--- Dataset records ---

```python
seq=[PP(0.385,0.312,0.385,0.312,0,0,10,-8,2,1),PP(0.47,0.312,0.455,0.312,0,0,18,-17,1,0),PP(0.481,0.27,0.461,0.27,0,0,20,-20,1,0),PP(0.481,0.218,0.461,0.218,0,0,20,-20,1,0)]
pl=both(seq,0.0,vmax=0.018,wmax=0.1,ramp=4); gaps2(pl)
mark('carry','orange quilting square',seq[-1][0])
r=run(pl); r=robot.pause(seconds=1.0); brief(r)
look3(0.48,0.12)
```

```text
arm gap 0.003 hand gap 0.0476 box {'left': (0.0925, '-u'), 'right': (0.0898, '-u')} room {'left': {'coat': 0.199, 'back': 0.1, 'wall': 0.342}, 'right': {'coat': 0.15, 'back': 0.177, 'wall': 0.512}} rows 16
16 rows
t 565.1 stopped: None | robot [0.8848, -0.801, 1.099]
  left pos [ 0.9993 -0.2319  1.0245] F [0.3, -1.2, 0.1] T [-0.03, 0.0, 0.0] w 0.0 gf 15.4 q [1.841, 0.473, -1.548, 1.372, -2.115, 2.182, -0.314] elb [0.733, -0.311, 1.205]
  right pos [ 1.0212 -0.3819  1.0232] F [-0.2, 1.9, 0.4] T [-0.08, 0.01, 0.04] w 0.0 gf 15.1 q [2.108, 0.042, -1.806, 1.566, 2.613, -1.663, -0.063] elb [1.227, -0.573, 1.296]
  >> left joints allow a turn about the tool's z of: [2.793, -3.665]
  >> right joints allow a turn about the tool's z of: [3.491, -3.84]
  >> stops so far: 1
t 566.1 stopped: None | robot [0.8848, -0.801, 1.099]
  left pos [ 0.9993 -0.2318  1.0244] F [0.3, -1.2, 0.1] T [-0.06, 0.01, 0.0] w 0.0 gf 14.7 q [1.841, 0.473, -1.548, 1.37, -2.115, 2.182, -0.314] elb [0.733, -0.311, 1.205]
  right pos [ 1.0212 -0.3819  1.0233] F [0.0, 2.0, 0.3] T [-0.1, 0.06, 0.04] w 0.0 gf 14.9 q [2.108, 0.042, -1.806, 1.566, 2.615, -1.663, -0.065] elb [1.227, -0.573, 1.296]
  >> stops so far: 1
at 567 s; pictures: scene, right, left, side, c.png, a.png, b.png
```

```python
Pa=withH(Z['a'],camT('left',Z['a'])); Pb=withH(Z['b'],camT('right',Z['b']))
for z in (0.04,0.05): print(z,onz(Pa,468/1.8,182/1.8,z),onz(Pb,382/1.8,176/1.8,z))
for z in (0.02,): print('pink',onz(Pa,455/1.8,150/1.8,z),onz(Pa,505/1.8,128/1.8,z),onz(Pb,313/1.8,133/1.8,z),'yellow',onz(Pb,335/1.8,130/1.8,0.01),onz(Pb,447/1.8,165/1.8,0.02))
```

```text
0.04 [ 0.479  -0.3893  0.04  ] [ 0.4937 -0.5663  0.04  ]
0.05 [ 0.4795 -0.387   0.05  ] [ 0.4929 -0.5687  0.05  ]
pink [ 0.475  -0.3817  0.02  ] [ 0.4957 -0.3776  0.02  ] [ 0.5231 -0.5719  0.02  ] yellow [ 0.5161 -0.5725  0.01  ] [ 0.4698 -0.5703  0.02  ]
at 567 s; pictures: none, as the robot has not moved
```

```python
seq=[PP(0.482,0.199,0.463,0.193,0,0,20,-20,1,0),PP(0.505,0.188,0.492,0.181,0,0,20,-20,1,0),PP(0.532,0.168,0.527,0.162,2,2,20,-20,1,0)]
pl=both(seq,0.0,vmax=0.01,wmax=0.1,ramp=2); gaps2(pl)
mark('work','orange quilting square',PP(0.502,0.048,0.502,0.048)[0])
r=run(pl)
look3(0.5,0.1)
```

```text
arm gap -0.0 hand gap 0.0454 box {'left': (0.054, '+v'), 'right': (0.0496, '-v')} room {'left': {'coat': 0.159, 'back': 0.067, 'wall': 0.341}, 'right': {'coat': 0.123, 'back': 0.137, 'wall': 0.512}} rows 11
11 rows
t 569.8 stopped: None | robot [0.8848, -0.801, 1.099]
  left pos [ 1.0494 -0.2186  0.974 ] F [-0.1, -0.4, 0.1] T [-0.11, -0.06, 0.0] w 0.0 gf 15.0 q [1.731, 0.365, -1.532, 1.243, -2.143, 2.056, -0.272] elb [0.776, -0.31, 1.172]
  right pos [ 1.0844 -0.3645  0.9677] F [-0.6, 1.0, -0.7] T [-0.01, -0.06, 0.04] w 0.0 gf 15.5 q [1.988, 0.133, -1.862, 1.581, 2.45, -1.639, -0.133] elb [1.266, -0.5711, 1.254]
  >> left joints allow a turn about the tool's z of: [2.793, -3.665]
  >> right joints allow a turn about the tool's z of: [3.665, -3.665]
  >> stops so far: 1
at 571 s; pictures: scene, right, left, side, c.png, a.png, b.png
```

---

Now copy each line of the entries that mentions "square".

mark('carry','orange quilting square',seq[-1][0])
mark('work','orange quilting square',PP(0.502,0.048,0.502,0.048)[0])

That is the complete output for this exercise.